Error events on source are buffered / proxied just like any other events. However, delayedStream.create attaches a no-op 'error' listener to the source. This way you only have to handle errors on the delayedStream object, rather than in two places.

Buffer limits

delayed-stream provides a maxDataSize property that can be used to limit the amount of data being buffered. In order to protect you from bad source streams that don't react to source.pause(), this feature is enabled by default.

API

DelayedStream.create(source, [options])

Returns a new delayedStream. Available options are:

  • pauseStream
  • maxDataSize

The description for those properties can be found below.

delayedStream.source

The source stream managed by this object. This is useful if you are passing your delayedStream around, and you still want to access properties on the source object.

delayedStream.pauseStream = true

Whether to pause the underlaying source when calling DelayedStream.create(). Modifying this property afterwards has no effect.

delayedStream.maxDataSize = 1024 * 1024

The amount of data to buffer before emitting an error.

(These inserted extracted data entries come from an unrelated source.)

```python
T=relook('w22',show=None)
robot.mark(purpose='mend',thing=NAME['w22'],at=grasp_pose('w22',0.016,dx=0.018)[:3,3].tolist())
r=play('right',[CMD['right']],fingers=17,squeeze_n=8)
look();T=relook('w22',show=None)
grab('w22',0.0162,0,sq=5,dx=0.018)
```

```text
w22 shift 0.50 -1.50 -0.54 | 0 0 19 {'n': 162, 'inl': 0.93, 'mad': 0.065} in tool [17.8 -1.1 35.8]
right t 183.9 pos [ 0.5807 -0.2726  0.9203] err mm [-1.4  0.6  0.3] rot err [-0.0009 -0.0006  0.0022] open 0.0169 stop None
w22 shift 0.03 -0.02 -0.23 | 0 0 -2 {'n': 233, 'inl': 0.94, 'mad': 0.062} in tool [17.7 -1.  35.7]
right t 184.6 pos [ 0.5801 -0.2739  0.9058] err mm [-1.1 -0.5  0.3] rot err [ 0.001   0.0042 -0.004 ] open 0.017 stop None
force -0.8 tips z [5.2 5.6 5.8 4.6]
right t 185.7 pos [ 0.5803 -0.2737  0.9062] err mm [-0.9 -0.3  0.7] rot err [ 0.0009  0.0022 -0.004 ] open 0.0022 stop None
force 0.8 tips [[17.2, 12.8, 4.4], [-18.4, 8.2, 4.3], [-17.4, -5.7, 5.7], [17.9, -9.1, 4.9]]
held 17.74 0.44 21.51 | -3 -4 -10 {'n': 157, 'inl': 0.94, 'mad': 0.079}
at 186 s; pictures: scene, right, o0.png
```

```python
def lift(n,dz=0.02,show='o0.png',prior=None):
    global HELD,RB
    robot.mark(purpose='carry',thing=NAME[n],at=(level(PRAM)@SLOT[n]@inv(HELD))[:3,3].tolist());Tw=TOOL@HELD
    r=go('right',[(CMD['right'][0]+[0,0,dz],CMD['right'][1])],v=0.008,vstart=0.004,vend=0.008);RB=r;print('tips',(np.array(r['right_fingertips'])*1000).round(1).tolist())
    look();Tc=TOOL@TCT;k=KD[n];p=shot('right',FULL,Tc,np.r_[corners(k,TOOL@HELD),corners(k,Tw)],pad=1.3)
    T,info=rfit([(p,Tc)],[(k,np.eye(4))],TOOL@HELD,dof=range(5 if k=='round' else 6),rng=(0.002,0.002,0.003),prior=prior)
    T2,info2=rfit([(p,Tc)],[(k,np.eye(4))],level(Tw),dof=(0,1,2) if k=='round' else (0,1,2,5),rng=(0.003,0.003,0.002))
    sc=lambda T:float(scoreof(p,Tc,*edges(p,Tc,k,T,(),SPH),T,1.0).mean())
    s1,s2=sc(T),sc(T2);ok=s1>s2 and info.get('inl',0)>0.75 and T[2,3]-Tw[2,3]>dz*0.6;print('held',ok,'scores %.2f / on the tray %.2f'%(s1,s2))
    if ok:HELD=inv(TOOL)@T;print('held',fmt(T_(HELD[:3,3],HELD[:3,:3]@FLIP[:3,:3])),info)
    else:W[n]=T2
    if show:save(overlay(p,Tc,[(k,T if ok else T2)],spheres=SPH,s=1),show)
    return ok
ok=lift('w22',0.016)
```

If the underlaying source is emitting Buffer objects, the maxDataSize refers to bytes.

If the underlaying source is emitting JavaScript strings, the size refers to characters.

If you know what you are doing, you can set this property to Infinity to disable this feature. You can also modify this property during runtime.

delayedStream.dataSize = 0

The amount of data buffered so far.

delayedStream.readable

An ECMA5 getter that returns the value of source.readable.

delayedStream.resume()

If the delayedStream has not been released so far, delayedStream.release() is called.

In either case, source.resume() is called.

delayedStream.pause()

Calls source.pause().

delayedStream.pipe(dest)

Calls delayedStream.resume() and then proxies the arguments to source.pipe.

delayedStream.release()

Emits and clears all events that have been buffered up so far. This does not resume the underlaying source, use delayedStream.resume() instead.

License

delayed-stream is licensed under the MIT license.